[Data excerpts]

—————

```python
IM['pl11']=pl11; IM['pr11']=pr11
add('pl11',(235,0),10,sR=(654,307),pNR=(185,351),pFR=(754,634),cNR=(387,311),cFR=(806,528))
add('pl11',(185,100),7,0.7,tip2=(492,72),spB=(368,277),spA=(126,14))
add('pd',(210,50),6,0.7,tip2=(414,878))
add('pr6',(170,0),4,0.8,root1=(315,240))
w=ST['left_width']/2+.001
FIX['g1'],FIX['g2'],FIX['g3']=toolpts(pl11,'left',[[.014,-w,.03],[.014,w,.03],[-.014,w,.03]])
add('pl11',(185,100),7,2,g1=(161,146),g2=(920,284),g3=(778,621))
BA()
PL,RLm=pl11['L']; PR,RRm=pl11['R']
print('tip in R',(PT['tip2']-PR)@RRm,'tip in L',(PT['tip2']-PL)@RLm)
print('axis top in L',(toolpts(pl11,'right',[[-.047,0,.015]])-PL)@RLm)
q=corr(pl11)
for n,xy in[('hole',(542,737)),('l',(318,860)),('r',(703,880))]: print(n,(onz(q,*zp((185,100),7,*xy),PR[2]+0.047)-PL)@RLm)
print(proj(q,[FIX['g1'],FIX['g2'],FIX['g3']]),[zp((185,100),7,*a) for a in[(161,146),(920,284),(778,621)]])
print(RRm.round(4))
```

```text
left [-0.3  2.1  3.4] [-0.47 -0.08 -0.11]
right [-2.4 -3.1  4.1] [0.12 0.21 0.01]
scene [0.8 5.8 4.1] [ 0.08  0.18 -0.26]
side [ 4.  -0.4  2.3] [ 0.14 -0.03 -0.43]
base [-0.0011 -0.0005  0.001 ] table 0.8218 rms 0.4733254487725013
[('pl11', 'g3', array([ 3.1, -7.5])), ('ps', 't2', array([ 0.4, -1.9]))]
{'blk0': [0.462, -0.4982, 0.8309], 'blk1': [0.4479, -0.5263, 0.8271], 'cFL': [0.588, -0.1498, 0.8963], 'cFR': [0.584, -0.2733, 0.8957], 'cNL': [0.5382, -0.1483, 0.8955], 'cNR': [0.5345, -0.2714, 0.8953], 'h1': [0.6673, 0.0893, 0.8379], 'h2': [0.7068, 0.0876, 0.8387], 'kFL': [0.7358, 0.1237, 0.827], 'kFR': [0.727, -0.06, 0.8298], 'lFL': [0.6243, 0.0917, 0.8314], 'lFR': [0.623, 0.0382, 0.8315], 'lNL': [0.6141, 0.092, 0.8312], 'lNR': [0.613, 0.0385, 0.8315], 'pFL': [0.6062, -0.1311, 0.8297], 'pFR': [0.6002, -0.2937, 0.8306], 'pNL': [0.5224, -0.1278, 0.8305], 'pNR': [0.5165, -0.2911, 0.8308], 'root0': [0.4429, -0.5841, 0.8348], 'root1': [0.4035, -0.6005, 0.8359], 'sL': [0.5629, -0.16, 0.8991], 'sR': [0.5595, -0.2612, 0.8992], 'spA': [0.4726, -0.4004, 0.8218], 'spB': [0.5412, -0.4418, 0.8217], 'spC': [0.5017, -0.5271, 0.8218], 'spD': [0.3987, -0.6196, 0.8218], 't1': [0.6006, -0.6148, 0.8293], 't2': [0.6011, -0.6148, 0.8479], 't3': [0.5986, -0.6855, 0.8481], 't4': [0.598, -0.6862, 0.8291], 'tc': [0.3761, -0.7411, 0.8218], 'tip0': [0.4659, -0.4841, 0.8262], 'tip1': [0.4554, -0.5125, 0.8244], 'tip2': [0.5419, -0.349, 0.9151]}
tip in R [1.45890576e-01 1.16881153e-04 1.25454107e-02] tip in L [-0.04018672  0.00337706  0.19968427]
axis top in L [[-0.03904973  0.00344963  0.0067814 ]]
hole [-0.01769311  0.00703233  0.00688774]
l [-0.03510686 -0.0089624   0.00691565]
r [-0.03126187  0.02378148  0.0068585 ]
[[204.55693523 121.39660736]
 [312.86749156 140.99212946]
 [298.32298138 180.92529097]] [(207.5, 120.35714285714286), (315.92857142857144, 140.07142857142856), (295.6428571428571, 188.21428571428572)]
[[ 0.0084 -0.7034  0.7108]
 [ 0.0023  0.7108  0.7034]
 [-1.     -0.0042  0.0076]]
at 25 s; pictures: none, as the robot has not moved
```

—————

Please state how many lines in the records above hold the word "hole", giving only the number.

2